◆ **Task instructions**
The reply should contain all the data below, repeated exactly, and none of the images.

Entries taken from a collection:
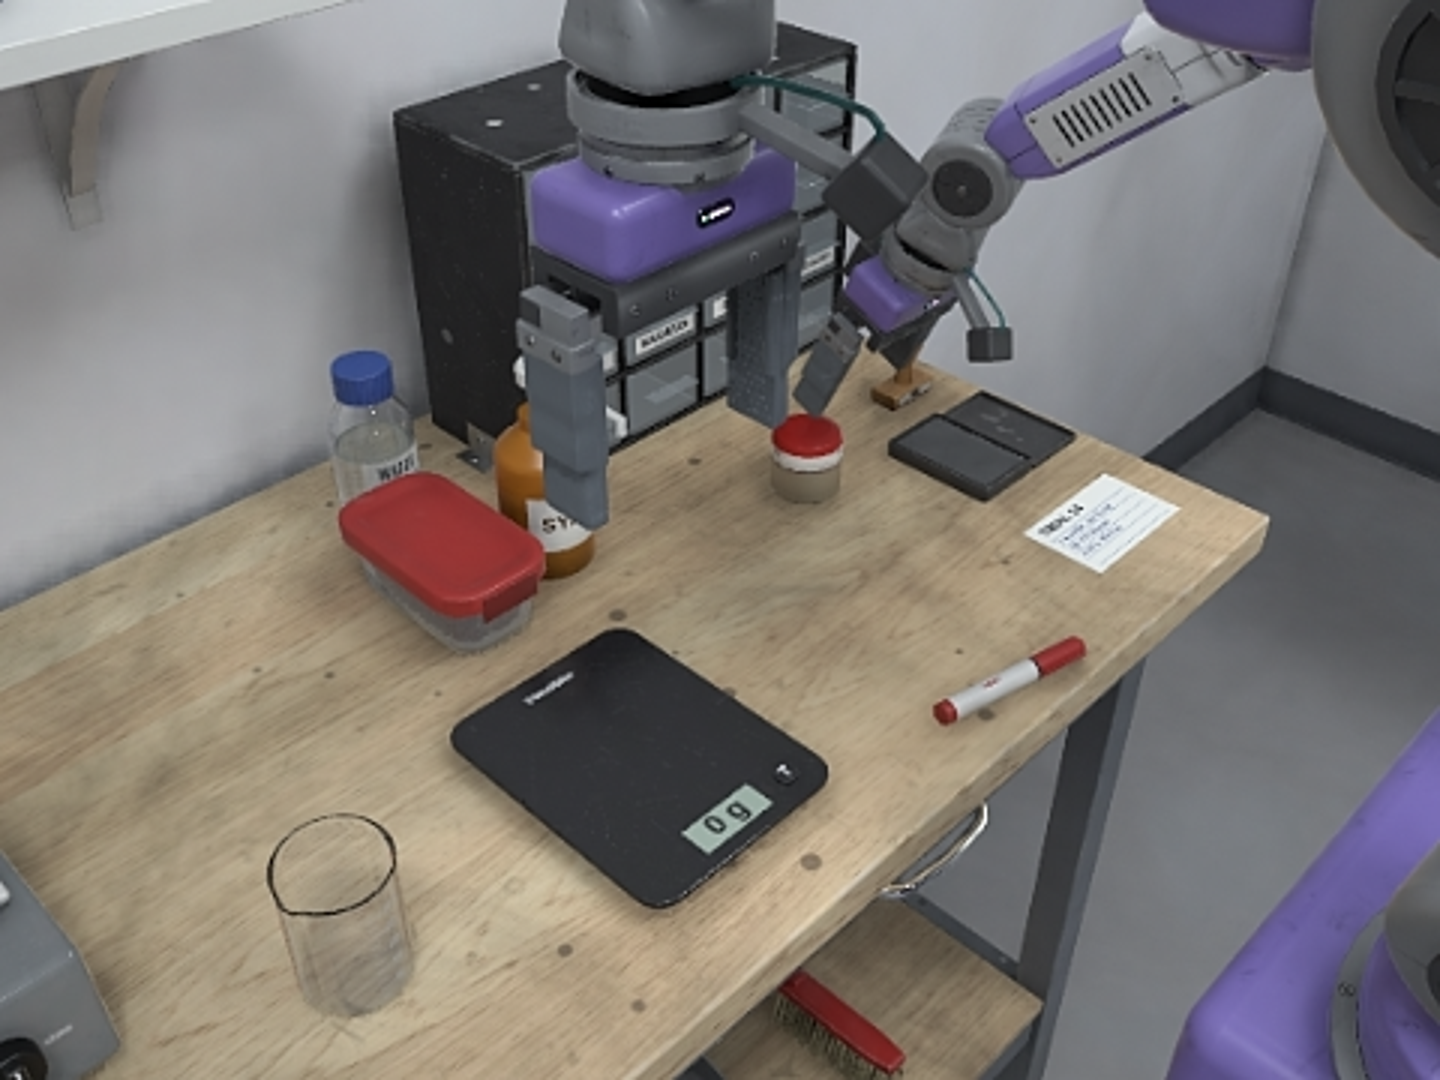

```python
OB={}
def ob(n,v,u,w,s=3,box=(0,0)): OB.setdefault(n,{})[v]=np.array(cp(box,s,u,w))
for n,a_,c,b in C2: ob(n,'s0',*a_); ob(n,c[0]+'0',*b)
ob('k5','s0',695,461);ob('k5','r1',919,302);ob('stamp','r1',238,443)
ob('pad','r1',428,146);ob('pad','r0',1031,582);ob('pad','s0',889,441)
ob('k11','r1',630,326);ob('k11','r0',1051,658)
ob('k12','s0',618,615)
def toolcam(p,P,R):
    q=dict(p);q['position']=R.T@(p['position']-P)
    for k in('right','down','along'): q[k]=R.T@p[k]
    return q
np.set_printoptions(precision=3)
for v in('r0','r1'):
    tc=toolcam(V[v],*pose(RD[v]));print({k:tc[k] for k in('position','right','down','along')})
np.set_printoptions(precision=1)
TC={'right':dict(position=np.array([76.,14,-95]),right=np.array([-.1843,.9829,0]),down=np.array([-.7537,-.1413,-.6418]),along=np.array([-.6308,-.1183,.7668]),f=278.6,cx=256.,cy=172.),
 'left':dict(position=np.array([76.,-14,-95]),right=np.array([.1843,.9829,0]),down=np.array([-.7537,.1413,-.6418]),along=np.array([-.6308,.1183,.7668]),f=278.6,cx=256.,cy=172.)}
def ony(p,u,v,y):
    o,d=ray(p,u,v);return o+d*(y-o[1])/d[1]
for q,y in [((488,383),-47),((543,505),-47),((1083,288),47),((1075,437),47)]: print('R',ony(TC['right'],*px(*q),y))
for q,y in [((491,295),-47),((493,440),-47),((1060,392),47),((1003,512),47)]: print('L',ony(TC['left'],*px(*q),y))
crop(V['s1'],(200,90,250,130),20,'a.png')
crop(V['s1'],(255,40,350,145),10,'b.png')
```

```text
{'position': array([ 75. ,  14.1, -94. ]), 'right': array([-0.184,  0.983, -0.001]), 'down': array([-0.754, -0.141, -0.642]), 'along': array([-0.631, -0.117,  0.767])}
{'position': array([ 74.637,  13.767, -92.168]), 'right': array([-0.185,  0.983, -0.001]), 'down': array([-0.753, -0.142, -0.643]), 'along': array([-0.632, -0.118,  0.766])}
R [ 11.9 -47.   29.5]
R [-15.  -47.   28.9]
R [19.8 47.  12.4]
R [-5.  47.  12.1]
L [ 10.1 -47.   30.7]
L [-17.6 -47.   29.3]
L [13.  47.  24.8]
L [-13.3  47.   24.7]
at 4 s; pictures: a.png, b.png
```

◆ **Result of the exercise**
```python
OB={}
def ob(n,v,u,w,s=3,box=(0,0)): OB.setdefault(n,{})[v]=np.array(cp(box,s,u,w))
for n,a_,c,b in C2: ob(n,'s0',*a_); ob(n,c[0]+'0',*b)
ob('k5','s0',695,461);ob('k5','r1',919,302);ob('stamp','r1',238,443)
ob('pad','r1',428,146);ob('pad','r0',1031,582);ob('pad','s0',889,441)
ob('k11','r1',630,326);ob('k11','r0',1051,658)
ob('k12','s0',618,615)
def toolcam(p,P,R):
    q=dict(p);q['position']=R.T@(p['position']-P)
    for k in('right','down','along'): q[k]=R.T@p[k]
    return q
np.set_printoptions(precision=3)
for v in('r0','r1'):
    tc=toolcam(V[v],*pose(RD[v]));print({k:tc[k] for k in('position','right','down','along')})
np.set_printoptions(precision=1)
TC={'right':dict(position=np.array([76.,14,-95]),right=np.array([-.1843,.9829,0]),down=np.array([-.7537,-.1413,-.6418]),along=np.array([-.6308,-.1183,.7668]),f=278.6,cx=256.,cy=172.),
 'left':dict(position=np.array([76.,-14,-95]),right=np.array([.1843,.9829,0]),down=np.array([-.7537,.1413,-.6418]),along=np.array([-.6308,.1183,.7668]),f=278.6,cx=256.,cy=172.)}
def ony(p,u,v,y):
    o,d=ray(p,u,v);return o+d*(y-o[1])/d[1]
for q,y in [((488,383),-47),((543,505),-47),((1083,288),47),((1075,437),47)]: print('R',ony(TC['right'],*px(*q),y))
for q,y in [((491,295),-47),((493,440),-47),((1060,392),47),((1003,512),47)]: print('L',ony(TC['left'],*px(*q),y))
crop(V['s1'],(200,90,250,130),20,'a.png')
crop(V['s1'],(255,40,350,145),10,'b.png')
```

```text
{'position': array([ 75. ,  14.1, -94. ]), 'right': array([-0.184,  0.983, -0.001]), 'down': array([-0.754, -0.141, -0.642]), 'along': array([-0.631, -0.117,  0.767])}
{'position': array([ 74.637,  13.767, -92.168]), 'right': array([-0.185,  0.983, -0.001]), 'down': array([-0.753, -0.142, -0.643]), 'along': array([-0.632, -0.118,  0.766])}
R [ 11.9 -47.   29.5]
R [-15.  -47.   28.9]
R [19.8 47.  12.4]
R [-5.  47.  12.1]
L [ 10.1 -47.   30.7]
L [-17.6 -47.   29.3]
L [13.  47.  24.8]
L [-13.3  47.   24.7]
at 4 s; pictures: a.png, b.png
```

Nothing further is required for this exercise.